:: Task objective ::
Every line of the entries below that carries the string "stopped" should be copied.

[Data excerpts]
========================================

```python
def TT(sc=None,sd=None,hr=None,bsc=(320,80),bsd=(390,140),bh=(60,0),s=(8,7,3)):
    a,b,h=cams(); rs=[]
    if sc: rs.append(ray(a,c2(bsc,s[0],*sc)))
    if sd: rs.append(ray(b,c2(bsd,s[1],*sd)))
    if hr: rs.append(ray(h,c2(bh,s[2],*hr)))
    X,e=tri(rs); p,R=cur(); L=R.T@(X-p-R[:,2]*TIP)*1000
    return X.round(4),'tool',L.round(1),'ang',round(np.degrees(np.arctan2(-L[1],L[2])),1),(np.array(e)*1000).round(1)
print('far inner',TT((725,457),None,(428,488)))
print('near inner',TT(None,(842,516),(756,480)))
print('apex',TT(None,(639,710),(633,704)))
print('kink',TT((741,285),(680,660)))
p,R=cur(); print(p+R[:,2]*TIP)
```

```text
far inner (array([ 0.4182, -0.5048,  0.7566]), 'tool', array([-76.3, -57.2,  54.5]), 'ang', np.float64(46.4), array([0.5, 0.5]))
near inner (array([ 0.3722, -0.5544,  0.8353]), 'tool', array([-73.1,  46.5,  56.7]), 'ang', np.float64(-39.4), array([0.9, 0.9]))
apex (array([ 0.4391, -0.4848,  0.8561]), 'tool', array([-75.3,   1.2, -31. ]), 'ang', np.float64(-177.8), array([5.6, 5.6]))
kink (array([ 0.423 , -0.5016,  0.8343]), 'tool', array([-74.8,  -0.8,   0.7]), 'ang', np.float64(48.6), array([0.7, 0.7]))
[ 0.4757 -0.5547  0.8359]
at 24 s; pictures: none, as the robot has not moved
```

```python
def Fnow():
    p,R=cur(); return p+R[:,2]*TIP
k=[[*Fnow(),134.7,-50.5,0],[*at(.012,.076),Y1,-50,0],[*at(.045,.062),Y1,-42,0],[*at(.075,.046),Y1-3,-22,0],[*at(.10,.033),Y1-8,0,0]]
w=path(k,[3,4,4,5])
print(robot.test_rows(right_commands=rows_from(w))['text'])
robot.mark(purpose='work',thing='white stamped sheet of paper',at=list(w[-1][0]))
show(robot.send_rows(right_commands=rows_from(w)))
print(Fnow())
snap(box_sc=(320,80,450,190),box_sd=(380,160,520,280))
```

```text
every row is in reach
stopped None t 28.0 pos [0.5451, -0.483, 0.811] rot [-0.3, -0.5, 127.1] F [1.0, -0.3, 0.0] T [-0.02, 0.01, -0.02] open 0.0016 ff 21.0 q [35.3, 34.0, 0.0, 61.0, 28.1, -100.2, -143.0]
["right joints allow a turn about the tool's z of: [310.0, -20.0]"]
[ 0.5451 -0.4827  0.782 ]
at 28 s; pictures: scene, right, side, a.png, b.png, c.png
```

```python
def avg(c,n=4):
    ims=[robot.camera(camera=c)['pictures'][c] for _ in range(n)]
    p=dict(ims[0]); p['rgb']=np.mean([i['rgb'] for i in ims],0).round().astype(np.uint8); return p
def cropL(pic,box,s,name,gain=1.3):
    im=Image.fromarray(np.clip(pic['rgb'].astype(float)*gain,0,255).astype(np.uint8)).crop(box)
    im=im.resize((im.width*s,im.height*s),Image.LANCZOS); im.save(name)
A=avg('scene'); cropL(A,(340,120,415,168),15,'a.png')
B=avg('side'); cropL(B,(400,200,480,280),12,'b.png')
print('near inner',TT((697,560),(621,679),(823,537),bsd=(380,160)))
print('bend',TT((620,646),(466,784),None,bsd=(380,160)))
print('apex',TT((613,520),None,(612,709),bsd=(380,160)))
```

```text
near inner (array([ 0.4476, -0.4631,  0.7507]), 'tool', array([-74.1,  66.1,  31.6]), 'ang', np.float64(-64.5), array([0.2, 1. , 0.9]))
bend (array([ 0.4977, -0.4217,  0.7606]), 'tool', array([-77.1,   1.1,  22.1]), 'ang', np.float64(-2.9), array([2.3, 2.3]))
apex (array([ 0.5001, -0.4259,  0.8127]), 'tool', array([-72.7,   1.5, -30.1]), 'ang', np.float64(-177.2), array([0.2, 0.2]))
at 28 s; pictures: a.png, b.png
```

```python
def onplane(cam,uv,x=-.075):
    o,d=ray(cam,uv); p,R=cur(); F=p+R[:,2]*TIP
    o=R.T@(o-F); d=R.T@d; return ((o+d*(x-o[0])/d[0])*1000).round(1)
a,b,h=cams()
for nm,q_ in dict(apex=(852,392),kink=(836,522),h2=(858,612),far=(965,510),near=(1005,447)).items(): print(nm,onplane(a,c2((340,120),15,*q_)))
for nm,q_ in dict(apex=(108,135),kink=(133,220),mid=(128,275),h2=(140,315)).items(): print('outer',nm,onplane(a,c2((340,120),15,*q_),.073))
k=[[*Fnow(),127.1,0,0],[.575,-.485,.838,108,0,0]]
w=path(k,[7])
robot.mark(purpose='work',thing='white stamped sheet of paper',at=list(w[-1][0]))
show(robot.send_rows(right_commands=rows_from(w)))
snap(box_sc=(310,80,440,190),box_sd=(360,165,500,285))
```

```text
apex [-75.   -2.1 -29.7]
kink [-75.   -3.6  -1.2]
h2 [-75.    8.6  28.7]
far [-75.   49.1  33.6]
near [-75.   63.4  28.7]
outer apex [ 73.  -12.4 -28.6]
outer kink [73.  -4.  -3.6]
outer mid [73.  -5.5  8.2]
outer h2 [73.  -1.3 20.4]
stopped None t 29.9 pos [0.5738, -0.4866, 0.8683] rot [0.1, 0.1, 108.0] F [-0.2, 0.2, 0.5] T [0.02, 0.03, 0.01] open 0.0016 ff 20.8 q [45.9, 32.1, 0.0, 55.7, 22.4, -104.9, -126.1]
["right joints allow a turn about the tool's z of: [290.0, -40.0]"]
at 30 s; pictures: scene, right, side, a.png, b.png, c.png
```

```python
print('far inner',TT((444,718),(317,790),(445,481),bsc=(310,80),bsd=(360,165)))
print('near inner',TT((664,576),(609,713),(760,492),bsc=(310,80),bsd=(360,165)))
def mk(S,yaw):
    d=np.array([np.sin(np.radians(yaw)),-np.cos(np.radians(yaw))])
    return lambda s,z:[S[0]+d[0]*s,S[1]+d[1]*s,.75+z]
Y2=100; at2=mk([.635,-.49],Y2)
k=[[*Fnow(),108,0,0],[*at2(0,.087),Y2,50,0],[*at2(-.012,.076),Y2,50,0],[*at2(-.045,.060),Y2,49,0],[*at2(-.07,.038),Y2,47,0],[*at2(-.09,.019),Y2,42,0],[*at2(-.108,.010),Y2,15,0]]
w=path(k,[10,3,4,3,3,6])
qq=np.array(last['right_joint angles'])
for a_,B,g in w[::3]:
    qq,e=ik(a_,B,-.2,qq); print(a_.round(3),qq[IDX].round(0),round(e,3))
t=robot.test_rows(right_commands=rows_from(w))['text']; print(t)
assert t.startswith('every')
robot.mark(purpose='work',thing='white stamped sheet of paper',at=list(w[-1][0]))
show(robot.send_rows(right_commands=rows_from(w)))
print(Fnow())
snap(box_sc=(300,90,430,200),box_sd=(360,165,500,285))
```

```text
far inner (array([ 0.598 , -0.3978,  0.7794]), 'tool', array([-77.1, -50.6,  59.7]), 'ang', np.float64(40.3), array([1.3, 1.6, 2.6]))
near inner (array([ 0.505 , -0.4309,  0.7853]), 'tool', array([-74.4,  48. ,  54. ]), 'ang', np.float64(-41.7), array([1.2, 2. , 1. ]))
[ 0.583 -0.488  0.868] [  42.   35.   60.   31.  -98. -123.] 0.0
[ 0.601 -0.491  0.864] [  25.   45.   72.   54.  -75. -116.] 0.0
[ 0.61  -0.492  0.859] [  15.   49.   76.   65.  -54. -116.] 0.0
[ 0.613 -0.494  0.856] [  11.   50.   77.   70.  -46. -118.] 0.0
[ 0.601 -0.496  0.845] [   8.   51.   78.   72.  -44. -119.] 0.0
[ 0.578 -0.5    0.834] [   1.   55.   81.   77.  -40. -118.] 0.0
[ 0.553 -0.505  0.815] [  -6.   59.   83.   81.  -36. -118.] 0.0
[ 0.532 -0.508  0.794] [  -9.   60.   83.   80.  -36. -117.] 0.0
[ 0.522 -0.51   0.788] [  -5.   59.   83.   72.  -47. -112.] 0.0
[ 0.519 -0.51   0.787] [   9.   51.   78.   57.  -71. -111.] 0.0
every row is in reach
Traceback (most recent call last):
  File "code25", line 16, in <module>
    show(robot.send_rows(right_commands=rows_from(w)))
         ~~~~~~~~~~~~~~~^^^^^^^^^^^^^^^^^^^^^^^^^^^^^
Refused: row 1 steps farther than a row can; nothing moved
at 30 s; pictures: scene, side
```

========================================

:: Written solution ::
stopped None t 28.0 pos [0.5451, -0.483, 0.811] rot [-0.3, -0.5, 127.1] F [1.0, -0.3, 0.0] T [-0.02, 0.01, -0.02] open 0.0016 ff 21.0 q [35.3, 34.0, 0.0, 61.0, 28.1, -100.2, -143.0]
stopped None t 29.9 pos [0.5738, -0.4866, 0.8683] rot [0.1, 0.1, 108.0] F [-0.2, 0.2, 0.5] T [0.02, 0.03, 0.01] open 0.0016 ff 20.8 q [45.9, 32.1, 0.0, 55.7, 22.4, -104.9, -126.1]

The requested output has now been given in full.